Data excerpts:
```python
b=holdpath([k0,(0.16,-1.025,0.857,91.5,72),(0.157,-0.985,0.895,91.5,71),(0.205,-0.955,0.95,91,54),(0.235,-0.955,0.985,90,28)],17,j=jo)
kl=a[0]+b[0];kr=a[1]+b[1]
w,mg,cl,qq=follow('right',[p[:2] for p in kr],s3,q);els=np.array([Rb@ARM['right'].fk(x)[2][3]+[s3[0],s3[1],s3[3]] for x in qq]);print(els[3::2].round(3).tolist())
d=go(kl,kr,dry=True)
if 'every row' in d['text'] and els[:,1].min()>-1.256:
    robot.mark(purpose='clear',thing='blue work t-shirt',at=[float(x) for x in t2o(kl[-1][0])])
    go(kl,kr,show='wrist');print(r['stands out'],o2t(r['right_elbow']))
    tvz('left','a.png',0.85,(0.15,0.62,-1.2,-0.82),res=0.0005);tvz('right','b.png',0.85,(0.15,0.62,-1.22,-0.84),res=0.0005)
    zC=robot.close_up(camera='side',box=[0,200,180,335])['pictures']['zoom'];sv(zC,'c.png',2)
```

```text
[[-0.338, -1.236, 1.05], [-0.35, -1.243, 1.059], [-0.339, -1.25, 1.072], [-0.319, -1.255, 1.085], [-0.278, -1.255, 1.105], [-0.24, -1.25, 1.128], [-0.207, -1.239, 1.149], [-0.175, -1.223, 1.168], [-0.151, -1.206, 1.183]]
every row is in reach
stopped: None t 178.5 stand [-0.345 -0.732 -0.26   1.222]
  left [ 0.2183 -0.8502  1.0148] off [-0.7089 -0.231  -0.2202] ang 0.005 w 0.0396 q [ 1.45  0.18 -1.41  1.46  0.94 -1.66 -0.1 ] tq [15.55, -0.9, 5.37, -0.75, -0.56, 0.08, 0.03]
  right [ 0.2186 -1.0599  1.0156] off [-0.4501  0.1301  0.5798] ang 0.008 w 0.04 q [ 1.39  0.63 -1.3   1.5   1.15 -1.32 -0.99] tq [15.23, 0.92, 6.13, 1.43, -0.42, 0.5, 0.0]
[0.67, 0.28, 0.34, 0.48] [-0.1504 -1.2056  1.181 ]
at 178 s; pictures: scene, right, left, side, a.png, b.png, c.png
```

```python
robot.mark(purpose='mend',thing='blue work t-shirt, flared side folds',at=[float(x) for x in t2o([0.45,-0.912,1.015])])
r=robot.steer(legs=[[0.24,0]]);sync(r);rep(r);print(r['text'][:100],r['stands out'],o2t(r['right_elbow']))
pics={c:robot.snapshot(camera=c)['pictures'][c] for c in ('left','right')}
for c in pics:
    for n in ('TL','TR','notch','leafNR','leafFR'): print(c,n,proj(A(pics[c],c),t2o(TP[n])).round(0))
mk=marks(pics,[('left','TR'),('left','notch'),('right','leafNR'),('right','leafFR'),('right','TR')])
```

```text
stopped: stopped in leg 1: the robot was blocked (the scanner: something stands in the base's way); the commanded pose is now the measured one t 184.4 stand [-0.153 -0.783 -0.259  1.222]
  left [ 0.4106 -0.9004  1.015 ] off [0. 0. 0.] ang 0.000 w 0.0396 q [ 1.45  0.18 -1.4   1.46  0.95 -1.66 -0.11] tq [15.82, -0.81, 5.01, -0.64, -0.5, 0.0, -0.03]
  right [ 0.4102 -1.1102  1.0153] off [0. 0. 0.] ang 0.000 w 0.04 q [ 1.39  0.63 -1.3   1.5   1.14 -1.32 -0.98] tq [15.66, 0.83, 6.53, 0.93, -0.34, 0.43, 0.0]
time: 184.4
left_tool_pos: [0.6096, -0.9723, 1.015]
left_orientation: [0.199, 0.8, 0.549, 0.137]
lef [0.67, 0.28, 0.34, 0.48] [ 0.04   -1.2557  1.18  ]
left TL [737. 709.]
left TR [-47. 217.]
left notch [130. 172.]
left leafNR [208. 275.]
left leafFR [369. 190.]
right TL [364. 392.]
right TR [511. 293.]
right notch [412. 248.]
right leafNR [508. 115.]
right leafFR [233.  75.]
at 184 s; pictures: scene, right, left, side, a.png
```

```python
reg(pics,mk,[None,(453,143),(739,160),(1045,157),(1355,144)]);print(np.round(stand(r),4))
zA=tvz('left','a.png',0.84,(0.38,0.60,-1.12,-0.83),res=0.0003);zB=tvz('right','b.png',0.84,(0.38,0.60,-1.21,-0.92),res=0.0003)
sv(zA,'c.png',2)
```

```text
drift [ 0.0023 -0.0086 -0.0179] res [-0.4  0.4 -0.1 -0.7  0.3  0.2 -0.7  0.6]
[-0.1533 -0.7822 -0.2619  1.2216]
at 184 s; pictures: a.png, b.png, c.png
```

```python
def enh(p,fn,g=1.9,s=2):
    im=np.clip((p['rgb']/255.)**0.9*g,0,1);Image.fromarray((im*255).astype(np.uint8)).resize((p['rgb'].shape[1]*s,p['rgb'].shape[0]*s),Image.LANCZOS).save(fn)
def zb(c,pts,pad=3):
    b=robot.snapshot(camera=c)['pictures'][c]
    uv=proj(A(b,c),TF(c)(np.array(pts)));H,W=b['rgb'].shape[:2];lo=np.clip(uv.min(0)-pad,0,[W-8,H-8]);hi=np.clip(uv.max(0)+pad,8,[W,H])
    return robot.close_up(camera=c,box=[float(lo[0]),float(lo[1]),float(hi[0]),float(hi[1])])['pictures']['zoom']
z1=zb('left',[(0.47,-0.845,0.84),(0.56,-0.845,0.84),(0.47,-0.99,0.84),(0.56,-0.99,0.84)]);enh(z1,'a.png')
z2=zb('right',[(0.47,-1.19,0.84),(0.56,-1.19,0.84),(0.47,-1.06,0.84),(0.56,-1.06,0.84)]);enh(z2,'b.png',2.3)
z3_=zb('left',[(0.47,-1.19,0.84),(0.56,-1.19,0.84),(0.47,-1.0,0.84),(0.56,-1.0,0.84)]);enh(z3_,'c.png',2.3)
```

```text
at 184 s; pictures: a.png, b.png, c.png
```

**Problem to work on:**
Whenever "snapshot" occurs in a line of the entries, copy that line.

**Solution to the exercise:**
pics={c:robot.snapshot(camera=c)['pictures'][c] for c in ('left','right')}
    b=robot.snapshot(camera=c)['pictures'][c]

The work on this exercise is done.